If you can take a mirror, if you can take makeup, if you can beautify yourselves and that becomes a mitzvah — and that becomes “G-d’s most treasured contribution” — that is because this is what Yiddishkeit is all about. “You shall be a holy people to me” [anshei kodesh…]. I want you to be human beings, but holy human beings. You should become different through your work and contributions towards establishing the Mishkan.
Rav Shimshon Raphael Hirsch says that in Sefer Vayikra, which we are about to start next week, the first Korban [sacrifice] mentioned is the burnt offering (Korban Olah). The unique feature of the Olah offering is that it was Kulah l’Hashem — it is entirely burnt as an offering to G-d. At the end of Sefer Vayikra, the last Korban mentioned is ma’aser be’heimah [animal tithe]. This is a form of Peace Offering [Korban Shlomim]. It is almost entirely consumed by those who bring it.
In other words, the Toras Kohanim, the Book of the Law for the Priests (i.e., Vayikra), begins with an offering that goes entirely to G-d, but ultimately — at the end of Vayikra — the Torah demonstrates that it is possible to take something that is a Korban — Kodoshim Kalim — and enjoy it.
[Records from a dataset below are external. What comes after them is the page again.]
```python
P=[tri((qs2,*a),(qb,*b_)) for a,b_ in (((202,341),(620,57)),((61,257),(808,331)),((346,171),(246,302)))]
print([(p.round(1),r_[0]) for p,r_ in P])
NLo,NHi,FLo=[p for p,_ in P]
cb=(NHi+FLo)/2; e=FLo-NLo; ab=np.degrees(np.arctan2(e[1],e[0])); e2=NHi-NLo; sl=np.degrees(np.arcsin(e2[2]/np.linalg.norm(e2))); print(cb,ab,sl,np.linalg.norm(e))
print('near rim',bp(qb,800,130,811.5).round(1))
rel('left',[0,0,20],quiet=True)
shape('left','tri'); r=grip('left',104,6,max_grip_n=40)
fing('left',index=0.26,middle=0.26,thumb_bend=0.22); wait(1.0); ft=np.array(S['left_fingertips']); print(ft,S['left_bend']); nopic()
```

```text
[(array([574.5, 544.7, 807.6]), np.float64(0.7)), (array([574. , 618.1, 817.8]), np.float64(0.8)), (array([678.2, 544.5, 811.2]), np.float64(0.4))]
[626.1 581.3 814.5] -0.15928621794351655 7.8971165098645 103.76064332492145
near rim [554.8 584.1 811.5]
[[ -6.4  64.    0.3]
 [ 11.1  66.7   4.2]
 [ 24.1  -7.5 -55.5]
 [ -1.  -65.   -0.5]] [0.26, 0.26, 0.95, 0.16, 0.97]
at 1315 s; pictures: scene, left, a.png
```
We are supposed to eat it; we are supposed to take enjoyment from our consumption of this holy offering. It primarily belongs to the owners, and they are supposed to enjoy eating it as a spiritual experience.
That is what the Mishkan is all about, and that is what Toras Kohanim is all about. This is what having a Beis HaMikdash is all about. It is about giving us the capacity to elevate out handiwork, to elevate our lives above the mundane. We are charged with taking the profane and making it holy. We take the mirrors and make a Kiddush Hashem with them. We take Chutzpah, and use it for the Sake of Heaven. We take our possessions and our professions and make with them things which are holy. This is the blessing of “Yehi Ratzon she’Tishreh Shechina b’ma’aseh yedeichem“.